Zwei Tage später singt auf dem Friedhof ein Frauenchor mit zittriger Stimme : „ Wo wir uns fiinden ….Wohl unter Liinden …..Zur Aabendzeit …..“
Ich stromer noch immer am Set rum: besorge Pizza, Bockwürschte, Getränke, Handtücher …führe Krause seinen Hund aus, schleppe Kamerakabel, Lichtkoffer, überbring Regieanweisungen … mache mich unentbehrlich.

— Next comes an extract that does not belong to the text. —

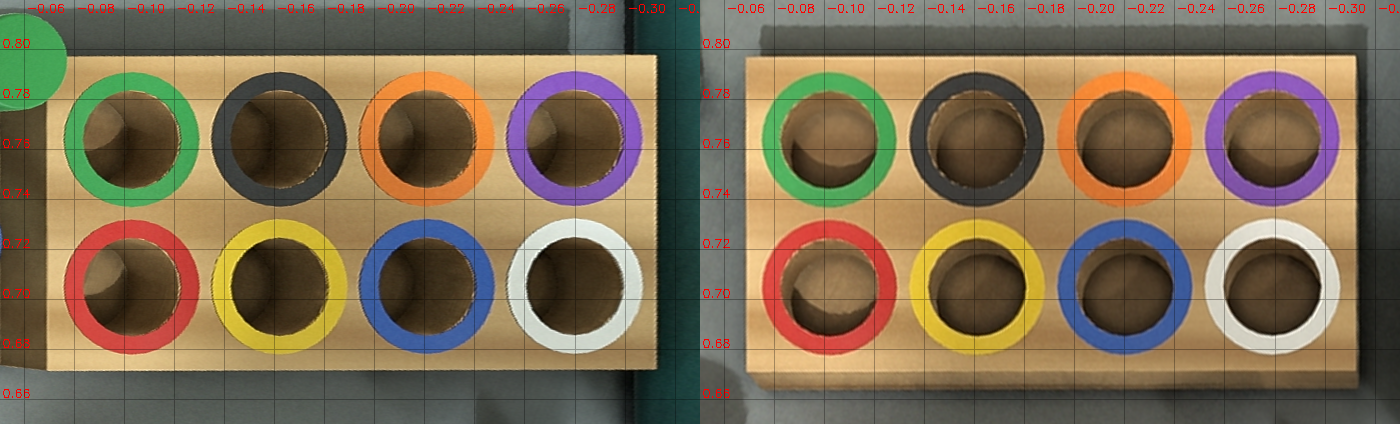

Viele große Schauspieler haben als Wasserträger angefangen: Rolf Hoppe musste jahrelang im Zirkus Pferdeäppel wegfegen, bis er entdeckt wurde.
Was hat der für Rollen hingelegt : Herrmann Göring, August der Starke, Beethoven, die ganzen Indianer – Bösewichte ….
Ja, ne richtige Sprechrolle das wär’s!
Vielleicht setzt sich Krause für mich ein: ich führ schon wieder seinen Köter aus, hab‘ vorhin sogar die Geranien vor seinem Wohnwagen gegossen, harre weiterer Anweisungen …
Berlin 68, auch ohne Heringe – Sommer kann so schön sein.